The first data scientist and the first model within an organization can add immense value without significant overhead. When dozens or hundreds of models require new launches, maintenance and monitoring, having the right processes and tools to reduce model-time-to-market and model risk become indispensable.

Future growth and effectiveness of data science requires teams to subscribe to a set of principles and tools that help them optimize their efforts much in the same way we’ve already seen agile developer teams do in the form of “DevOps”. We call this effectiveness-boosting framework framework, “ModelOps”.

Good Looks, or ModelOps Processes & Tools?

Photos by https://www.essence.com/ magazine.

Imagine, for a moment, that there was a direct correlation between handsome good looks, technical competency and individual performance. The more ravishingly gorgeous the data scientist, the higher performing they would be.

If good looks were a measure of how good of a data scientist you would want on your team, what would you prefer?

(1) Five Micahel B. Jordan Data Scientists

(2) Five Anonymous “Average Looking” Data Scientists that have been trained on ModelsOps best practices, tools and frameworks

If we ask enterprises that have recently started their ModelOps journey, they would unequivocally choose the latter. They have the benefit of experiencing first hand the kind of productivity gains that can be achieved with adopting only a few ModelOps best practices.

The Top 3 ModelOps principles are:

  • Principle #1: Feature Store
  • Principle #2: Offer models-as-a-service (MaaS)
  • Principle #3: Intelligent monitoring

Let’s explore the first principle, a highly adopted feature store.

Principle 1: Feature Store

The highest value data scientists can provide to their organization is the development of new and powerful predictive models. Despite wide acceptance of the strategic importance of these activities, data scientists often disproportionately focus on prerequisite activities. An all too common situation for many organizations is that data scientists spend considerable energy on data preparation, data cleansing and data lineage analysis.

Adoption of a Feature Store enables Data Scientists to focus on their highest value activities with curated and validated features ready to be immediately used for model development.
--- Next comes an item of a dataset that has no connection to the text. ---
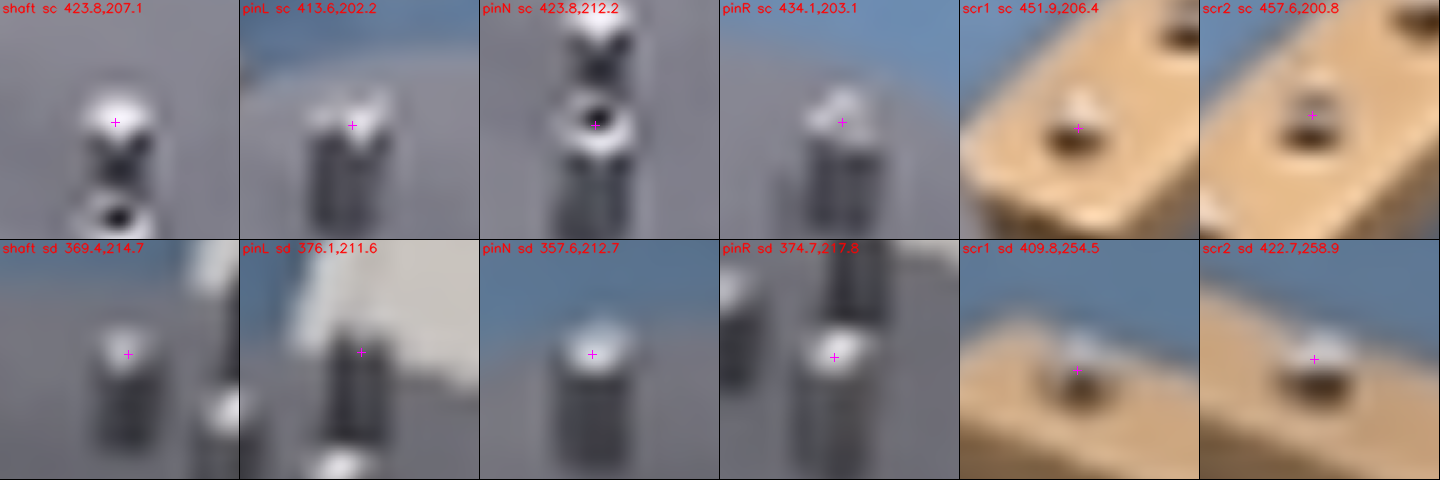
With ongoing Feature Store stewardship, trust and adoption by Data Scientists has been observed to yield productivity gains of 4X and consistently avoid costly work duplication.

“Adoption of a Feature Store was a game changer for us. Immediately, we could see that our team members were able to deliver many new projects at a fraction of the time it was taking in the past.”

~VP Data Science & Analytics @ A National Bank with $40B+ Revenue

In addition to improving productivity and reducing model time to market, the adoption of a mature Feature Store is a key component of any data governance strategy. Key capabilities to include as requirements for open source or commercial Feature Store software solutions should include:

  • Searchable catalogue of features, their metadata and statistics
  • Role based access to datasets
  • Data validation quality assurance metrics & reports
  • Version control and data providence tools

What’s Next?

Look for part two and three of this ModelOps series, which will cover the next two principles:

  • Principle #2: Offer models-as-a-service (MaaS)
  • Principle #3: Intelligent monitoring

If you’re unsure about your readiness for ModelOps or your current level of maturity, check out T1A’s ModelOps 7-minute survey here: to see where your team compares to your industry peers.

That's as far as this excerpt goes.